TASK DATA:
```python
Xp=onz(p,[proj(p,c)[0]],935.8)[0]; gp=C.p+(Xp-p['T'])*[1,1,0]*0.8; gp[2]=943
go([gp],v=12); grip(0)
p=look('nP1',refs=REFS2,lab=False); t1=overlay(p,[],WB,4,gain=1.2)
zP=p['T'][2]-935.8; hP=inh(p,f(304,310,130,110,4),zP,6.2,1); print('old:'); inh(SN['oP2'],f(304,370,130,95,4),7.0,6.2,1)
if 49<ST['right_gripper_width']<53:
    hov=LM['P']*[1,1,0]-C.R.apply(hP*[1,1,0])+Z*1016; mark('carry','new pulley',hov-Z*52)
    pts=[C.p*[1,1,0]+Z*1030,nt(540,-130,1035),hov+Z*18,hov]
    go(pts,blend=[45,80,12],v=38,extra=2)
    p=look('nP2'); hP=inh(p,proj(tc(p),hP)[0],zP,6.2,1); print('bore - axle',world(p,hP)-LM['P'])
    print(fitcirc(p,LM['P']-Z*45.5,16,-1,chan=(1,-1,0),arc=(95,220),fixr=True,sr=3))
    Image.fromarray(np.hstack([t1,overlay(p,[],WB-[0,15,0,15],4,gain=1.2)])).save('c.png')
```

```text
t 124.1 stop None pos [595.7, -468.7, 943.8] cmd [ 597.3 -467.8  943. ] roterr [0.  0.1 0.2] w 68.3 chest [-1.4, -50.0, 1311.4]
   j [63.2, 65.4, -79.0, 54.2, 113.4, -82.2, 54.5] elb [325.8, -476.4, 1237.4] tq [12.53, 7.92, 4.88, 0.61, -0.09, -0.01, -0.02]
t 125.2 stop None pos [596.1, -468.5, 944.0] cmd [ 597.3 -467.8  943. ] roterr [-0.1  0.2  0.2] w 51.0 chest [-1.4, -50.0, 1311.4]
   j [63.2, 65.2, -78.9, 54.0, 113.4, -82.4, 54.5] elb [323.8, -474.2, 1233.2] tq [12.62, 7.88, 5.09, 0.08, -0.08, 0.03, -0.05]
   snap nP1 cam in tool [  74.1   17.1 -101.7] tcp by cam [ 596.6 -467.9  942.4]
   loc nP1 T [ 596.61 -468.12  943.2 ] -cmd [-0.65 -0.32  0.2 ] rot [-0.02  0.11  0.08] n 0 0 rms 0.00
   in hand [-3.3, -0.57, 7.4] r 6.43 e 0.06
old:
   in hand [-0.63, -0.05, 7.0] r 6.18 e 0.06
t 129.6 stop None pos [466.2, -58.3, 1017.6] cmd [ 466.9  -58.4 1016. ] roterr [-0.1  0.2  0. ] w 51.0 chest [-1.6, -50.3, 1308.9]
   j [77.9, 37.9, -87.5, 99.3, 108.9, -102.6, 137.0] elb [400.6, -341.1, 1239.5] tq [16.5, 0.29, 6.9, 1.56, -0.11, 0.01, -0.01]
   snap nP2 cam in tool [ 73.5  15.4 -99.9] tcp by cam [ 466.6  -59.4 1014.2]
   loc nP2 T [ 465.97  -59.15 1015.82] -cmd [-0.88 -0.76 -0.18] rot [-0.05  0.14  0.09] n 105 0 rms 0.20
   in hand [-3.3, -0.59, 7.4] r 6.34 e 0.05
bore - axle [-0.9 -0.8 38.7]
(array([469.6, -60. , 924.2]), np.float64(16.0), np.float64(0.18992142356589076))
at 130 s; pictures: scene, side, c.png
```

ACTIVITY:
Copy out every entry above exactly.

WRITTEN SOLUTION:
```python
Xp=onz(p,[proj(p,c)[0]],935.8)[0]; gp=C.p+(Xp-p['T'])*[1,1,0]*0.8; gp[2]=943
go([gp],v=12); grip(0)
p=look('nP1',refs=REFS2,lab=False); t1=overlay(p,[],WB,4,gain=1.2)
zP=p['T'][2]-935.8; hP=inh(p,f(304,310,130,110,4),zP,6.2,1); print('old:'); inh(SN['oP2'],f(304,370,130,95,4),7.0,6.2,1)
if 49<ST['right_gripper_width']<53:
    hov=LM['P']*[1,1,0]-C.R.apply(hP*[1,1,0])+Z*1016; mark('carry','new pulley',hov-Z*52)
    pts=[C.p*[1,1,0]+Z*1030,nt(540,-130,1035),hov+Z*18,hov]
    go(pts,blend=[45,80,12],v=38,extra=2)
    p=look('nP2'); hP=inh(p,proj(tc(p),hP)[0],zP,6.2,1); print('bore - axle',world(p,hP)-LM['P'])
    print(fitcirc(p,LM['P']-Z*45.5,16,-1,chan=(1,-1,0),arc=(95,220),fixr=True,sr=3))
    Image.fromarray(np.hstack([t1,overlay(p,[],WB-[0,15,0,15],4,gain=1.2)])).save('c.png')
```

```text
t 124.1 stop None pos [595.7, -468.7, 943.8] cmd [ 597.3 -467.8  943. ] roterr [0.  0.1 0.2] w 68.3 chest [-1.4, -50.0, 1311.4]
   j [63.2, 65.4, -79.0, 54.2, 113.4, -82.2, 54.5] elb [325.8, -476.4, 1237.4] tq [12.53, 7.92, 4.88, 0.61, -0.09, -0.01, -0.02]
t 125.2 stop None pos [596.1, -468.5, 944.0] cmd [ 597.3 -467.8  943. ] roterr [-0.1  0.2  0.2] w 51.0 chest [-1.4, -50.0, 1311.4]
   j [63.2, 65.2, -78.9, 54.0, 113.4, -82.4, 54.5] elb [323.8, -474.2, 1233.2] tq [12.62, 7.88, 5.09, 0.08, -0.08, 0.03, -0.05]
   snap nP1 cam in tool [  74.1   17.1 -101.7] tcp by cam [ 596.6 -467.9  942.4]
   loc nP1 T [ 596.61 -468.12  943.2 ] -cmd [-0.65 -0.32  0.2 ] rot [-0.02  0.11  0.08] n 0 0 rms 0.00
   in hand [-3.3, -0.57, 7.4] r 6.43 e 0.06
old:
   in hand [-0.63, -0.05, 7.0] r 6.18 e 0.06
t 129.6 stop None pos [466.2, -58.3, 1017.6] cmd [ 466.9  -58.4 1016. ] roterr [-0.1  0.2  0. ] w 51.0 chest [-1.6, -50.3, 1308.9]
   j [77.9, 37.9, -87.5, 99.3, 108.9, -102.6, 137.0] elb [400.6, -341.1, 1239.5] tq [16.5, 0.29, 6.9, 1.56, -0.11, 0.01, -0.01]
   snap nP2 cam in tool [ 73.5  15.4 -99.9] tcp by cam [ 466.6  -59.4 1014.2]
   loc nP2 T [ 465.97  -59.15 1015.82] -cmd [-0.88 -0.76 -0.18] rot [-0.05  0.14  0.09] n 105 0 rms 0.20
   in hand [-3.3, -0.59, 7.4] r 6.34 e 0.05
bore - axle [-0.9 -0.8 38.7]
(array([469.6, -60. , 924.2]), np.float64(16.0), np.float64(0.18992142356589076))
at 130 s; pictures: scene, side, c.png
```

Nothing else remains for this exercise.